Previous COINS winter schools:
- COINS winter school Finse 2019
- COINS winter school Finse 2018
- COINS winter school Finse 2017
- COINS winter school Finse 2016
- The Finse winter school 2015 was organized by the FRISC network. Here are presentations given by COINS students at the winter school:
- Yi-Ching Liao, Process Tracking Forensic Readiness
- Dijana Vukovic, CryptoCloak–research overview
- Huihui Yang, Attribute-based authentication
- Joseph Twayigira, User authentication in mobile cloud for crisis and emergency management
- Mohamed Ali Saleh Abomhara, Threat Modeling: The Art of Identifying, Assessing and Mitigating security threats
- The annual Finse winter school has become a tradition in Norwegian information security research. The first one was held in 2008.
IMT6002 3 ECTS
Participants can register for the IMT6002 COINS Winter School course at NTNU. Successful completion is documented with 3 ECTS that can be used towards the taught component of a Ph.D. programme. COINS students can register free of charge for IMT6002. Students outside of COINS might be subject to an administrative fee. Please contact us if you are interested.
Students enrolling in IMT6002 need to actively participate in the winter school and document this participation. Documentation comprises:
- You need to prepare and give a presentation related to your Ph.D. research and answer questions from the audience. The presentation and Q&A should last ca. 20-30 minutes.
- Active participation: you need to ask one or more questions each day.

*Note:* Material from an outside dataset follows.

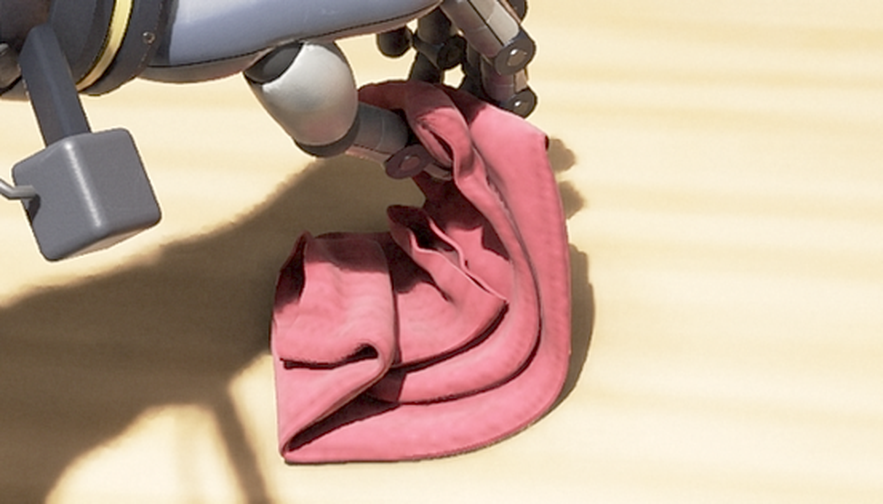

- You need to submit a report on your participation. The report should give a summary of each session and presentation at the winter school, should discuss which aspects of computer and information security are addressed, and should reflect about the methods used in the presented research. You should examine which of the research methods could be relevant for your own research project, either immediately or as an approach to be explored in the long term. The report needs to document the questions you asked and the answers the presenters gave. The report is expected to have a length of about 5-8 pages not including title, TOC, bibliography etc.